“A maioria das medidas que reduzem o tráfego motorizado nas cidades melhora a qualidade de vida em muitos pontos. Quanto maior a redução, maiores os benefícios. Também é mais barato e menos poluente”, aponta.
Autor do livro Carfree Cities
De onde vem e para onde vão as pessoas? Com tanto tráfego, rodovias e congestionamentos, é difícil responder a essa pergunta com exatidão, mas, se for na capital paulista, elas provavelmente vão de carro. Pelo mundo, algumas cidades buscam alternativas para diminuir a dependência da sociedade pelo transporte individual, e uma solução está se destacando: os bairros sem carros.
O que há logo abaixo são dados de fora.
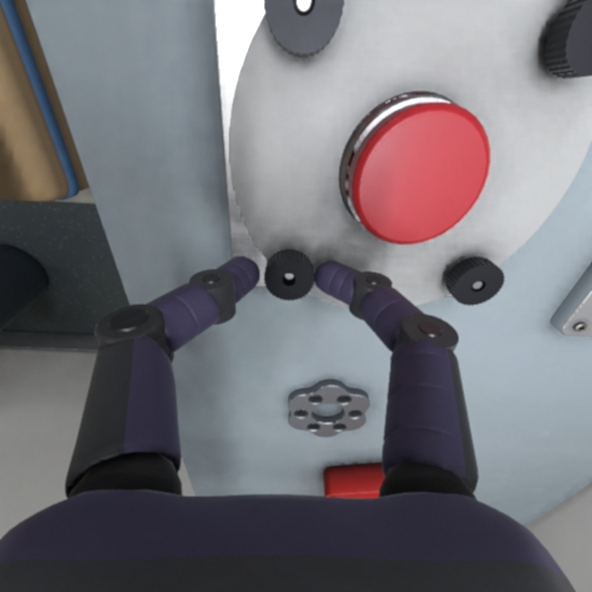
Leuven, cidade com cerca de 100 mil habitantes na Bélgica, tornou-se um símbolo desse movimento. Como parte da estratégia do plano de circulação local, o centro foi dividido em cinco setores. A nova organização impossibilita a circulação de carros entre um setor e outro, a menos que o motorista volte para o anel viário.
Ou seja, a área roxa, no mapa abaixo, só pode ser acessada por outros modais de trânsito:
Na prática, ainda podem acessar as áreas os carros que pertencem a moradores da região, visitantes, entregadores e emergências médicas. No entanto, existe uma série de restrições para atender ao plano da cidade de proibir a circulação de automóveis entre os bairros. Esse banimento fez com que a bicicleta se tornasse o meio de transporte preferido da população, seguido pelo transporte público.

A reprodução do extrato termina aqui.